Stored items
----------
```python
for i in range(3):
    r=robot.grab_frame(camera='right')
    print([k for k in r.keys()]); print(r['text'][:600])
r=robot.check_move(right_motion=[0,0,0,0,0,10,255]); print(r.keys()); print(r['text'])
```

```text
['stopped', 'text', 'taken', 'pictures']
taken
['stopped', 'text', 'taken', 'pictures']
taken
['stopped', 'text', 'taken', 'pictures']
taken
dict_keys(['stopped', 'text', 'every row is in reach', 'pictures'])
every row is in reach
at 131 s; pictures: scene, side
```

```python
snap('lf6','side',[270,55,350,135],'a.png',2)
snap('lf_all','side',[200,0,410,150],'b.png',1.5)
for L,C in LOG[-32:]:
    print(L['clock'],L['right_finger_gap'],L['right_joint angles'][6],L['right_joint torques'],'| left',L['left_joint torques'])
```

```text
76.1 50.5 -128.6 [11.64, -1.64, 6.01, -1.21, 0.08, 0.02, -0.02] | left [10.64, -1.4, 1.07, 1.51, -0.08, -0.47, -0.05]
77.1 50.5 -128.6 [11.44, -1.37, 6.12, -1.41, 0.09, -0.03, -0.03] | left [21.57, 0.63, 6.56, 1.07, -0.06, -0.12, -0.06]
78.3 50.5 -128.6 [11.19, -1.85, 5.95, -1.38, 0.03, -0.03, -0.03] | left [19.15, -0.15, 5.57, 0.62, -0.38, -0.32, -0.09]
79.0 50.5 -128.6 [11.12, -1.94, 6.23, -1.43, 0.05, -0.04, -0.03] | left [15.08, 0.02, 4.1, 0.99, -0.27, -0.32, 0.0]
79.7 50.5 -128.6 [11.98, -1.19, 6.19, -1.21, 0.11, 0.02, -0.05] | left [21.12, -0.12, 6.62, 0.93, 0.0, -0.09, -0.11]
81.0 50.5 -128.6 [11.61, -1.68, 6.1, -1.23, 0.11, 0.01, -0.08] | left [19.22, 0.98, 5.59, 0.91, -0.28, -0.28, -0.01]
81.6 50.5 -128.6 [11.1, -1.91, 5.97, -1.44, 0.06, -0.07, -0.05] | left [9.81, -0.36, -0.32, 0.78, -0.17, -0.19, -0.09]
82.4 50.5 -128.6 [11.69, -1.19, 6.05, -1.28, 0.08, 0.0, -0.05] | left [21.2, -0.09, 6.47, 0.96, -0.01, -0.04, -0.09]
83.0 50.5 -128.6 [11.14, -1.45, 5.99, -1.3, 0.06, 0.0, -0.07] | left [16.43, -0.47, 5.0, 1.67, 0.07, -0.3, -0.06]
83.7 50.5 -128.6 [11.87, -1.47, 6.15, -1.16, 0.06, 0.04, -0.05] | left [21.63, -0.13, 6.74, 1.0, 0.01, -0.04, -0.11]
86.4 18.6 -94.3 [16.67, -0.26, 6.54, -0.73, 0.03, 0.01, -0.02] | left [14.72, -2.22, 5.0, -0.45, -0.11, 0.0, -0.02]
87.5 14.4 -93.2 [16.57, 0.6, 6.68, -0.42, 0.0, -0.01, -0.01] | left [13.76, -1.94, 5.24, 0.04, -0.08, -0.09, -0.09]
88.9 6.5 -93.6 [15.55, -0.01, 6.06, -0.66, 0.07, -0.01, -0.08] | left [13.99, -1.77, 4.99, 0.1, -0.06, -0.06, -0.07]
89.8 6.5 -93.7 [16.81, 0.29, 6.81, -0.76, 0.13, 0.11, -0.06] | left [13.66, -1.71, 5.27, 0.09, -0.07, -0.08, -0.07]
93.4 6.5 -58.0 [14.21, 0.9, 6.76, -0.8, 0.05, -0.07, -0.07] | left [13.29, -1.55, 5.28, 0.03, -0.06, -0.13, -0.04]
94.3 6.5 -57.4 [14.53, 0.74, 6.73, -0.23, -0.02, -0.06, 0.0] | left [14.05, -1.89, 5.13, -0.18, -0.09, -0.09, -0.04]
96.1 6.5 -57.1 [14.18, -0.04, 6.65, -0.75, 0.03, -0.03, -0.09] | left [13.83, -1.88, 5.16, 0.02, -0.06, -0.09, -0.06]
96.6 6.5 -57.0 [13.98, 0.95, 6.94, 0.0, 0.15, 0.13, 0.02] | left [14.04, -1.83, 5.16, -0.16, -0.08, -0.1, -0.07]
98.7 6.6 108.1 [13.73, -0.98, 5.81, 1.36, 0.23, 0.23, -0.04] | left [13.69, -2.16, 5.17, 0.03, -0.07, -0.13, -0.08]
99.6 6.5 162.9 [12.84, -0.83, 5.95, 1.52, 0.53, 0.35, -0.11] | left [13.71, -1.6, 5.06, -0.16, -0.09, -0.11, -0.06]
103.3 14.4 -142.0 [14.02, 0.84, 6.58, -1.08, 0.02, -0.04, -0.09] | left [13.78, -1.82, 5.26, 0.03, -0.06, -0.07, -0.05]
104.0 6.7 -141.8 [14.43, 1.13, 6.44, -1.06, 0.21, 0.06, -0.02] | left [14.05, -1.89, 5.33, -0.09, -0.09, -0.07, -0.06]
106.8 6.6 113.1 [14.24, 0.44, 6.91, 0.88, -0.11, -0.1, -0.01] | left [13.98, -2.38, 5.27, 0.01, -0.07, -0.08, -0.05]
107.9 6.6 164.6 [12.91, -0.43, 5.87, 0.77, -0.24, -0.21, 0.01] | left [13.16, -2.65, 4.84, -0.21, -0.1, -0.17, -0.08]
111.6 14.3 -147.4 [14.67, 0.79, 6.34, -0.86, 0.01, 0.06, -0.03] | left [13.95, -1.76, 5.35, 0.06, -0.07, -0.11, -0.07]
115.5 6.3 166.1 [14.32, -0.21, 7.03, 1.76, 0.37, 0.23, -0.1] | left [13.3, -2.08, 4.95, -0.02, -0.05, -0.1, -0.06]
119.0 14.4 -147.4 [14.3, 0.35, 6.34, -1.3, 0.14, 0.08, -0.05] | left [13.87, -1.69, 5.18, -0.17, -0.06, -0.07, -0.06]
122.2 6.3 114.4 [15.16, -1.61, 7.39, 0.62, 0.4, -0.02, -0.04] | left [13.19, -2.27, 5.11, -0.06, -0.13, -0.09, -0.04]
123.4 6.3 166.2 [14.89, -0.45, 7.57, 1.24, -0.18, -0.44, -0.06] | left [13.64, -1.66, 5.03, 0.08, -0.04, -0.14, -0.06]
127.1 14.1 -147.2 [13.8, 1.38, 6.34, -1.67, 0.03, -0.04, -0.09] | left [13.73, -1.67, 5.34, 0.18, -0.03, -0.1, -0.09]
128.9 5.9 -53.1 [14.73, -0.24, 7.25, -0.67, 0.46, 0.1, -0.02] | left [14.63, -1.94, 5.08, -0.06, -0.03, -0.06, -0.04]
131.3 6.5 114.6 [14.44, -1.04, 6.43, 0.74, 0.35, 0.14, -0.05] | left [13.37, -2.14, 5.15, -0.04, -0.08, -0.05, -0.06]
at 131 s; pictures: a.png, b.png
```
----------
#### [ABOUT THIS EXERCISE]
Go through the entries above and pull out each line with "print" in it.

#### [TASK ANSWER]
    print([k for k in r.keys()]); print(r['text'][:600])
r=robot.check_move(right_motion=[0,0,0,0,0,10,255]); print(r.keys()); print(r['text'])
    print(L['clock'],L['right_finger_gap'],L['right_joint angles'][6],L['right_joint torques'],'| left',L['left_joint torques'])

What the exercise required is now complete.